Di certo c'è che "The Birth of a Nation" almeno a livello teorico, perché come spiegheremo più avanti le caratteristiche intrinseche (e l'appoggio del sistema di cui Parker aveva inizialmente goduto) in parte dicono il contrario, è un film contro a partire dalla scelta del titolo che rifacendosi a quello del capolavoro di Griffith e ribaltandone polemicamente significato e punto di vista, assegna a NateTurner, lo schiavo che si ribella trovando nella parola del Cristo la legittimazione della sua vendetta, il compito di risvegliare la coscienza del suo popolo. Ma Parker rincara la dose del suo antagonismo nel momento in cui facendo di Nate il solo e unico depositario del messaggio cristologico (concetto che "The Birh of a Nation" esplicita nella sequenza in cui Nat sfida a colpi di versetti lo spregiudicato e corrotto pastore della contea) attribuisce alla rivolta degli schiavi capeggiati dal protagonista la bandiera del primato spirituale e religioso togliendolo metaforicamente ai membri del Ku Klux Clan del film di Griffith; con ciò compiendo una riscrittura della Storia della nazione americana che va oltre le azioni compiute dai ribelli per diventare la premessa di una nuova palingenesi.

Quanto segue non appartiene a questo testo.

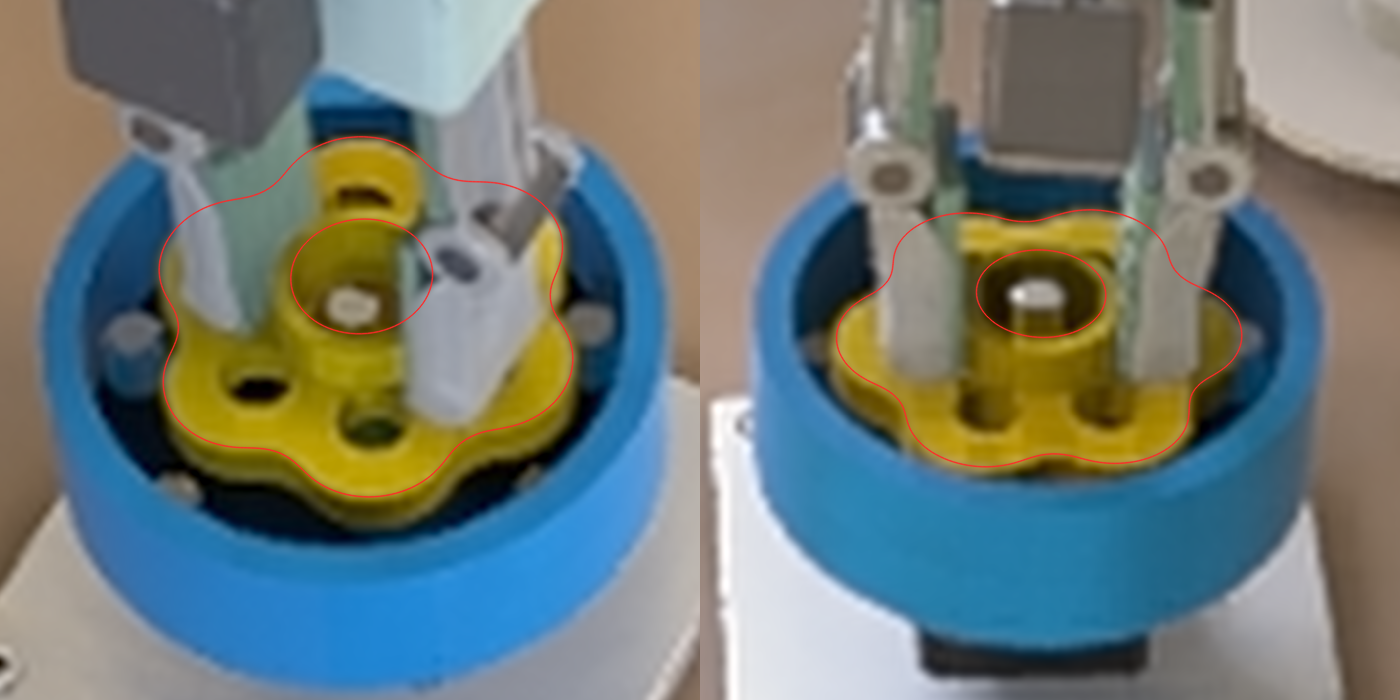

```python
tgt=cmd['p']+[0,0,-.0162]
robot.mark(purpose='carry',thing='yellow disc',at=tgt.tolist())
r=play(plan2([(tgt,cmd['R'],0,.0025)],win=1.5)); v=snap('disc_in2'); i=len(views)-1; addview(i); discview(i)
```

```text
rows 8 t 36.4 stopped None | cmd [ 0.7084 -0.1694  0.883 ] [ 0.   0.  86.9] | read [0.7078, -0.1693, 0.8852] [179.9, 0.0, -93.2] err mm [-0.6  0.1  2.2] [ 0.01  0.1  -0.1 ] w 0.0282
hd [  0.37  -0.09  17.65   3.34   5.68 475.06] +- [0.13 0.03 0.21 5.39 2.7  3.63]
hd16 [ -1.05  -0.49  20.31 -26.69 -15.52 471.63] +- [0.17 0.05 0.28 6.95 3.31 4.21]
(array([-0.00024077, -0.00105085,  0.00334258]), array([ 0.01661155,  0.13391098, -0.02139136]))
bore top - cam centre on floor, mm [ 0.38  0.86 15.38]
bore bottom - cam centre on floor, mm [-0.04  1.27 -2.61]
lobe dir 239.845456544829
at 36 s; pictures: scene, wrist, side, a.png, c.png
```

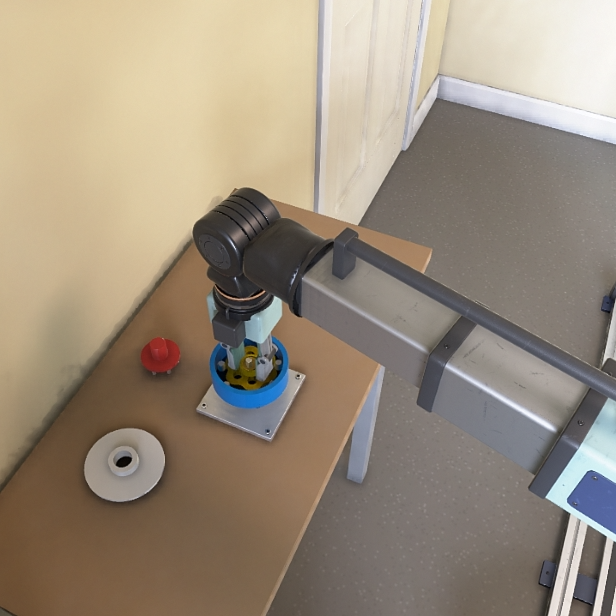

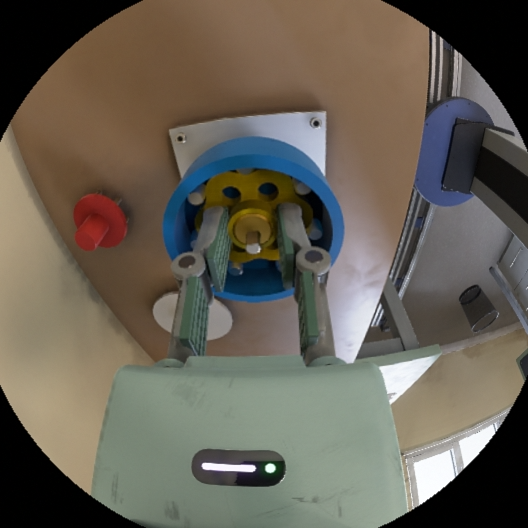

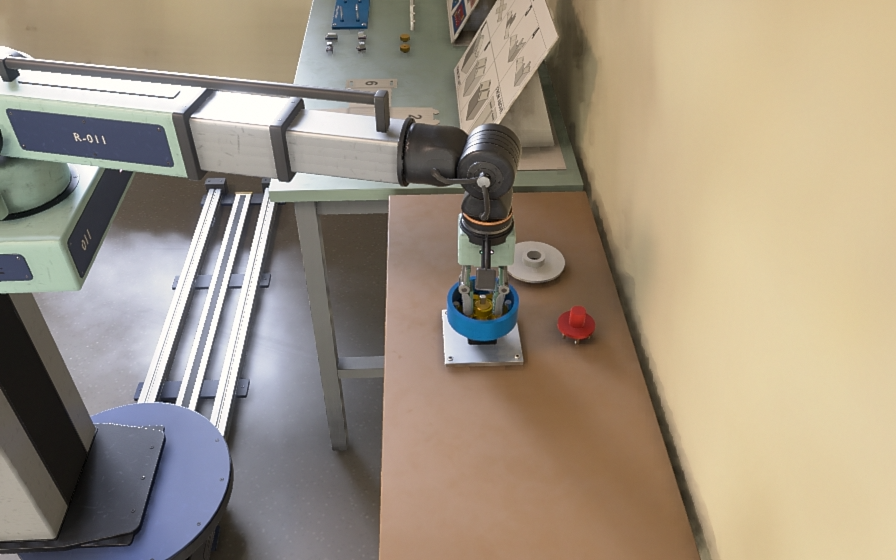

Rispetto a "12 anni schiavo" al quale il nostro strappa più di ogni altra cosa il contesto storico ambientale non si può fare a meno di notare il carattere non conciliante di "The Birth of a Nation" che nel confronto del testo scritto si rivela più convenzionale di quello che voglia far credere sia nella gestione - nella prima parte - del temi di denuncia che in quello - nella seconda - della vendetta. Ed è qui che casca l'asino perché mentre il film di McQueen poteva contare su una forma fuori dal comune che pareggiava l'ordinarietà del narrato, la vicenda di Parker ha in dote un'estetica sin troppo compassata rispetto alle pulsioni di morte che attraversano i personaggi e soprattuto una drammaturgia oltremodo scoperta nel garantirsi il coinvolgimento del pubblico che se in alcuni momenti raggiunge livelli di commozione davvero partecipe in altri si propone con un'enfasi che produce l'effetto contrario.A questo si deve aggiungere la debolezza della sceneggiatura nel trattamento della sezione più importante dell'opera, quella in cui gli attori sono chiamati a giustificare con la recitazione ma anche con le parole lo scarto psicologico che trasforma gli schiavi da vittime a carnefici. E' anche nella frettolosità per nulla convincente con cui il mite Nate smette di essere sottomesso alla propria condizione per trasformarsi in uno consumato assassino che "The Birth of a Nation" si gioca le ultime carte per distogliere chi scrive dal pensiero che il film di Parker non si discosti dalle peculiarità tipiche della produzione mainstream.